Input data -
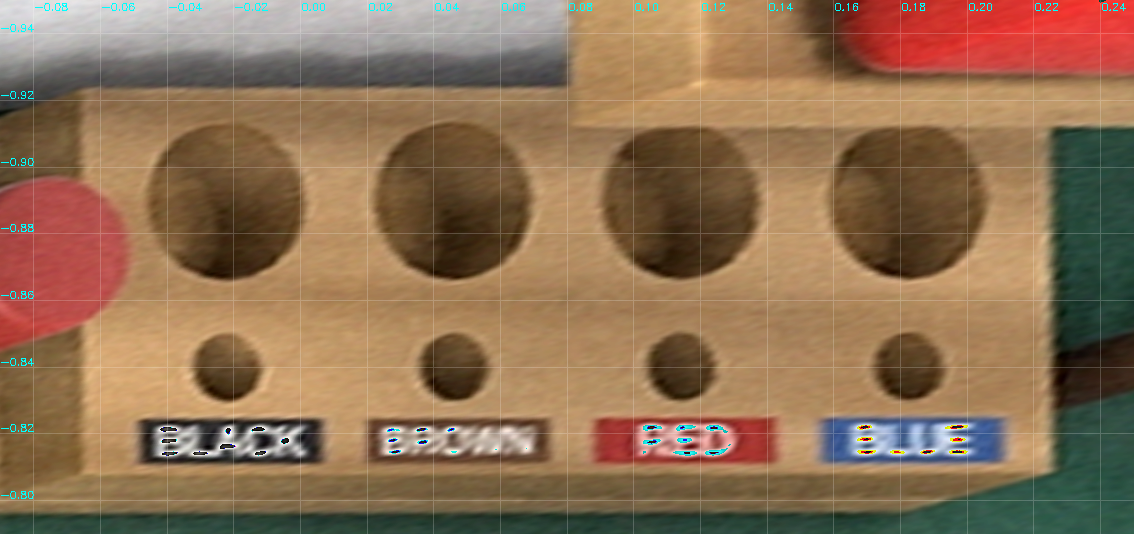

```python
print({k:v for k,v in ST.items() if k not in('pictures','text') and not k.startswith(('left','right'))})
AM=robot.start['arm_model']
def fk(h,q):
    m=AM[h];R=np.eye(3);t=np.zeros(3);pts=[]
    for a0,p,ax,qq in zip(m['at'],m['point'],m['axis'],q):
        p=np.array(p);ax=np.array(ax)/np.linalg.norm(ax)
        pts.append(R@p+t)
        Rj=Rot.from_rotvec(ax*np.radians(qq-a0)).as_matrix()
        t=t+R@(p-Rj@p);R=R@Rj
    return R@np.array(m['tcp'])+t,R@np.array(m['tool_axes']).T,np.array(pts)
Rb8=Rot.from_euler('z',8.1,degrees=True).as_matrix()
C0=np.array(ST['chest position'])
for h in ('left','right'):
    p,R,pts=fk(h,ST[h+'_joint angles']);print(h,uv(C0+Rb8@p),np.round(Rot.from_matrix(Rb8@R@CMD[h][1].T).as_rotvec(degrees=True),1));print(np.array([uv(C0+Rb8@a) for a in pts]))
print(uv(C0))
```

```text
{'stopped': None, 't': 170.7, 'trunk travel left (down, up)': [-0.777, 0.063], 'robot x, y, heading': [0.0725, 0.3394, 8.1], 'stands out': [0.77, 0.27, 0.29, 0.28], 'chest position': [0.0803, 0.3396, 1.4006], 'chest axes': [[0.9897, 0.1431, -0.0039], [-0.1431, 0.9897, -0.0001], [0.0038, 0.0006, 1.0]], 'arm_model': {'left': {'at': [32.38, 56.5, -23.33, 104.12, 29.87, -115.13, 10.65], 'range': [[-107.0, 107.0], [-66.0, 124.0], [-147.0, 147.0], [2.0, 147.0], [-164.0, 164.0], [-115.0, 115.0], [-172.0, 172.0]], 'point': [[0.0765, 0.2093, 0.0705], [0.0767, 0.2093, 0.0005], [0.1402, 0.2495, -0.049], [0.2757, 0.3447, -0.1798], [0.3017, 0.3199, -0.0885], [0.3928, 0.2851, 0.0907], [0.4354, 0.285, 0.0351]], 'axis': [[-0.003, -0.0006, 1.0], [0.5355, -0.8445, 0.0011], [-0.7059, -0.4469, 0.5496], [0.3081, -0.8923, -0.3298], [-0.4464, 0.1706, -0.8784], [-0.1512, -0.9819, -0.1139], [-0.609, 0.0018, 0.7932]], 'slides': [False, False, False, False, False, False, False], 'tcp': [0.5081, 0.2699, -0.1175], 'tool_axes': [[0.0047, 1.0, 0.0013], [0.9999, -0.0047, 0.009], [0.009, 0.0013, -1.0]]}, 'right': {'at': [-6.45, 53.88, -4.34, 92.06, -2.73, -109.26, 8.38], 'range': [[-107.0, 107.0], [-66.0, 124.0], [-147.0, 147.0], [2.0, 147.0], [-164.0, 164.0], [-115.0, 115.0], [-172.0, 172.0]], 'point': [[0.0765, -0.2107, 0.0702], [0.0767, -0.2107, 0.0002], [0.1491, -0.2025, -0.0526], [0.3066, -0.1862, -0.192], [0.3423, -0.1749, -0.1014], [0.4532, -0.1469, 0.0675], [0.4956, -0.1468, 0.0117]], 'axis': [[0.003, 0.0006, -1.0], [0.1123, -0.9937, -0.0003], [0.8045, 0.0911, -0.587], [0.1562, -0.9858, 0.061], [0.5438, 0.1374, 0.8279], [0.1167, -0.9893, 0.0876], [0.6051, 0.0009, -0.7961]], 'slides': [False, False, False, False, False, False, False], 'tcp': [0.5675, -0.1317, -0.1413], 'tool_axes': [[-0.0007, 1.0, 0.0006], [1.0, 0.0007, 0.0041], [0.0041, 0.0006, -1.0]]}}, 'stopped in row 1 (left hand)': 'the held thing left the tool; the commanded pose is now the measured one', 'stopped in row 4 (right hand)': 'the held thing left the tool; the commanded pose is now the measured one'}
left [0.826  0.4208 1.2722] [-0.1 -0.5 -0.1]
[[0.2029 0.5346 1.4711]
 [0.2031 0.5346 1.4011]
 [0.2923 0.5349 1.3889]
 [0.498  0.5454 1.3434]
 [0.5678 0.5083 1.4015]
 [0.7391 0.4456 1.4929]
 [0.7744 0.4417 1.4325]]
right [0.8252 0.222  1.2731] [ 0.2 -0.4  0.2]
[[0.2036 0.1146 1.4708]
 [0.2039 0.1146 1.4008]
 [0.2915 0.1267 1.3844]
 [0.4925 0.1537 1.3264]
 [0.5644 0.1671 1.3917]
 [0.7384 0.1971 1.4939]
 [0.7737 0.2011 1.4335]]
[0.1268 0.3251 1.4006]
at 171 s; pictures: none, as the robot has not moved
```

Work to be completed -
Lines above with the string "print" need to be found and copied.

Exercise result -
print({k:v for k,v in ST.items() if k not in('pictures','text') and not k.startswith(('left','right'))})
    p,R,pts=fk(h,ST[h+'_joint angles']);print(h,uv(C0+Rb8@p),np.round(Rot.from_matrix(Rb8@R@CMD[h][1].T).as_rotvec(degrees=True),1));print(np.array([uv(C0+Rb8@a) for a in pts]))
print(uv(C0))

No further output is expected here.